コラム

2011年06月『P.S. Woman』

 初夏である。店先などで活けられたショウブの花を見かけることがある。ショウブという花は太陽の下よりも雨の中で薫り立つ、という話を聞いたことがあるが、雨の多いこの季節にショウブの花を見かけるとなんとなく病院で働く女性職員たちの姿を重ねてしまう。

 いまや女性が働くのなんて当たり前の時代で。結婚・出産後も職場に戻ってバリバリやっている人がたくさんいる。自分の仕事に誇りを持って、仕事と恋愛なら迷わず仕事と応える人も多いだろう。この社会、女性なくしてはまわっていかない。そして私達の職場も女性の皆さんの大活躍によって支えられていることはもはや否定の仕様がない。

 病院において最大の組織は看護部である。これは人数的にも実質的にもその通りで、入院において一番患者さんと一緒にいて一番患者さんを見ていて患者さんをしっているのは看護師さんだ。外来においても、訪問看護やデイケアで看護師さんはドクターよりもはるかに多くの時間を患者さんとス過ごしている。最近は男性の看護師さんも増えてきているが、やはりまだまだ女性が大多数なのが現実である。また看護助手さんにも女性は多い。男性かおまけの力仕事もこなしてくれている。
 そして心の医療には欠かせない存在・精神保健福祉士にも女性は多い。デイケアや訪問看護にも参加し、入退院の調整や様々な書類手続きまでその活躍の場面は多い。
 まだまだいるぞ。作業療法士さんに薬剤師さん、栄養士さんに調理委員さん、心理士さんに清掃員さんと病院にはあらゆる部署に女性がいて、それぞれの役割を担っている。これはうかうかしてると男たちの居場所がなくなっちゃうぞ。いや、すでにそうなりつつあるかも。そのうち女医さんだって続々登場するかもしれないし。

 あれ?忘れてない?
 わかっていますぜ、女性が活躍しているもう1つの部署、それは事務所です。受付は病院の顔、訪れる患者さんやご家族に対応したり、お会計を精算したり、物品購入にスケジュール管理と様々な業務を担ってくれている。そんな忙しい仕事の最中に彼女たちはお茶を入れてくれる、笑顔をくれる、華やかさをくれる。癒しをくれる、いじめてくれる・・・あ、こりゃ失敬。いつも本当にありがとう。

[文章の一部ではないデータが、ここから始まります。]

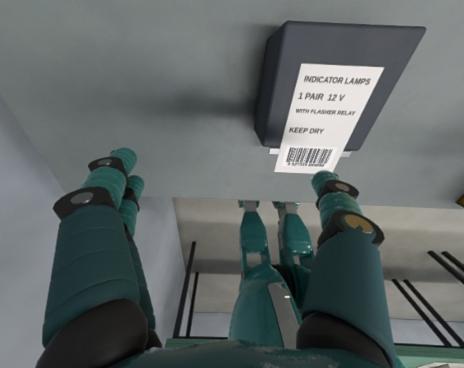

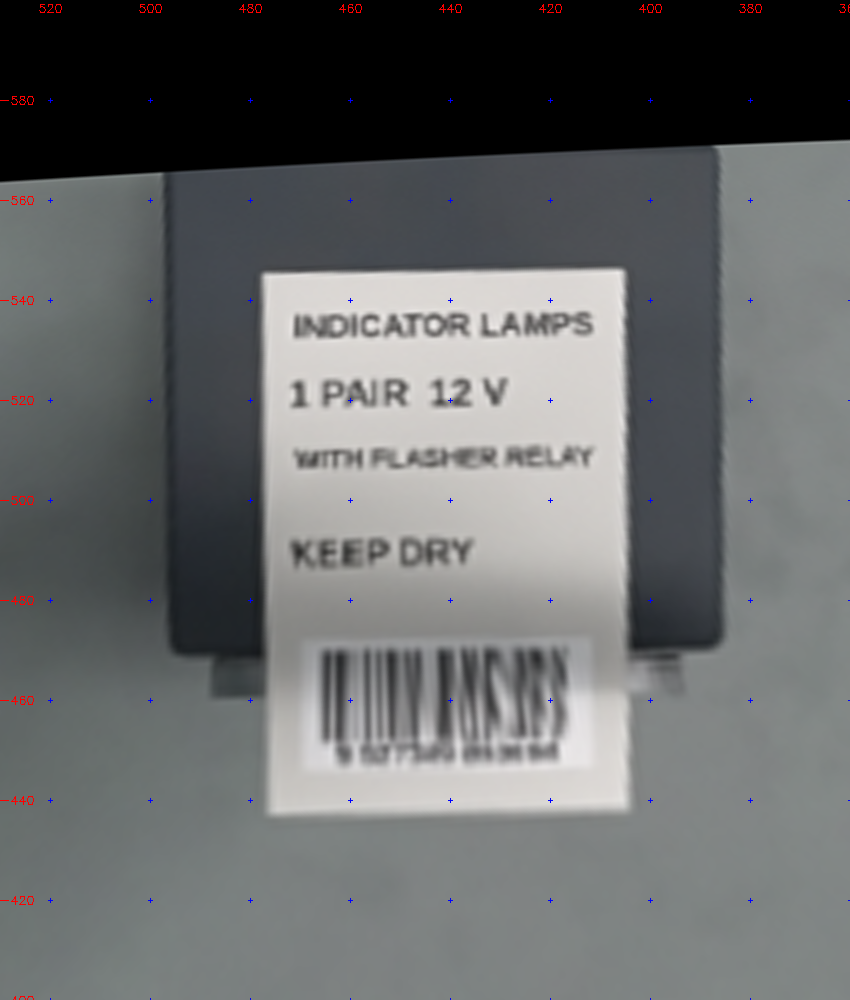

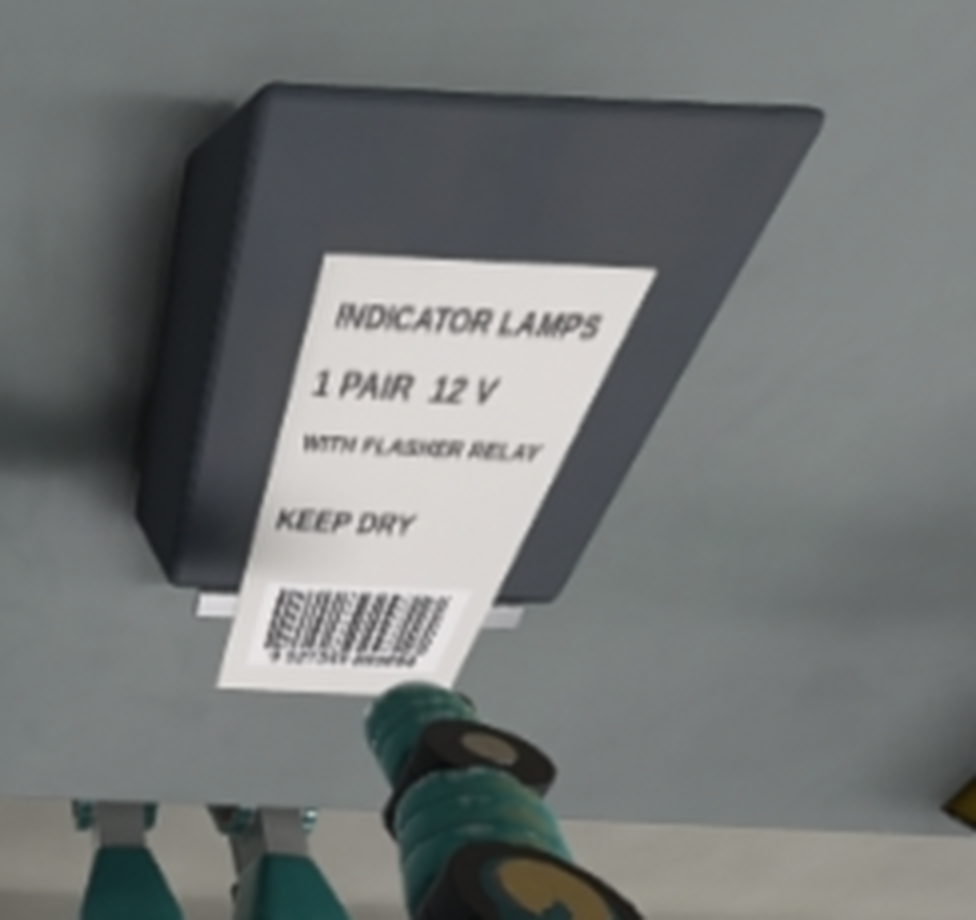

イメージ 医療に従事する女性は強い。血を見ても裸を見ても動じない女性なんて可愛げがないなんて思われる方もいるかもしれないが、病院の職員である限りは可愛さや弱さ、儚さなんて二の次だ。必要なのは強さ、そしてうわべではない本当の優しさ。時にはお化粧もオシャレもほっぽリだして泥まみれにならなくてはいけない。どんなアイドルより、モデルよりも、そんな時の彼女たちはとても美しいと思う。可愛いだけのお姫様なんて足元にも及ばない。

 病院というところには、いつも少なからず悲しみの雨が降っている。そんな中でひときわ薫り立つ彼女たち。その姿は艶やか精錬で麗しい。強く、優しく。たくましい存在。誇り高き医療従事者。

 追伸、あなたたちはまぎれもなく女性だ。